昨年、日本プロでツアー初優勝。ボランティアと記念撮影する池田勇太(北海道・恵庭CC)
昨年、日本プロでツアー初優勝。ボランティアと記念撮影する池田勇太(北海道・恵庭CC)

 「マスターズのオーガスタナショナルはプロとしてどうしてもやってみたいステージでした。独特の雰囲気を味わってみたいです。去年、片山晋呉さんが4位に入った試合はテレビで見ました。でもテレビで見る以上に難しいコースだと思います。テレビで見るよりもアップダウンがあるとか、グリーンがうねっていて小さいとか、いろいろ聞いてはいますけど、」あまり情報は気にしないで、自分が行って見て、その第一印象でやりたいですね。(名物ホールの一つ)13番のパー5の印象が強いですが、あのホール、1打、2打、3打とどう打っていくのか、まだイメージが湧かない。それだけに楽しみです」。
 
 昨年は日本国内ツアーでいきなり4勝して驚かせ、あっという間に日本のトッププレーヤーにのし上がった勇太ですが「まだまだやることは多い」と謙虚です。昨秋、HSBC選手権(中国・上海)に出場して(51位)世界の一流どころを目のあたりにして思ったそうです。
 「僕の球はフェードなんですが、世界の人たちより僕の球は低いのを感じましたね。
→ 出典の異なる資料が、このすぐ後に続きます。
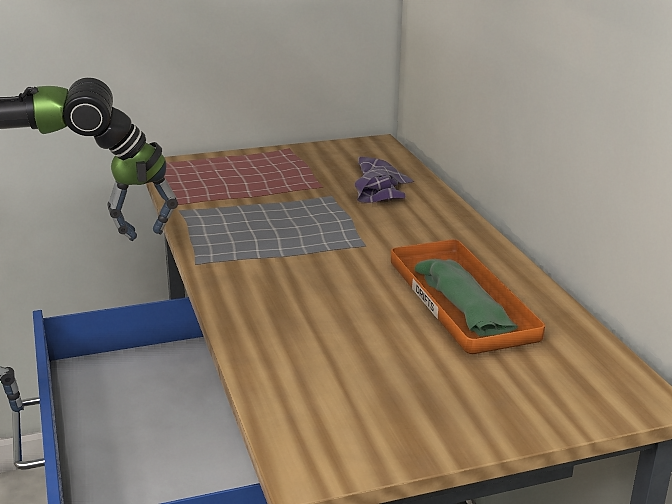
フェードで攻めるのはいいのですが、もう少し球の高さを上げて″高いフェード〝が打てるようにしたい。国内でも4勝はしましたが、負けた試合も多いですし、そこで学んだことが多いです。去年は全英オープンで世界の初メジャーも経験(予選落ち)しましたけど、マスターズは全英とはまた違う雰囲気だと思っています。でも全英で戦った経験を生かせればいい。すべてを今年につなげていけたらいいですね。オーガスタでも池田勇太らしいゴルフをやりたいです」
 
 マスターズでは最低でも予選通過、決勝ラウンドに進んで最高のプレーをしたいー勇太の夢が24歳の若さでかなえられるかどうか。なにはともあれ、万全の体でオーガスタへ乗り込んでもらいたいものです。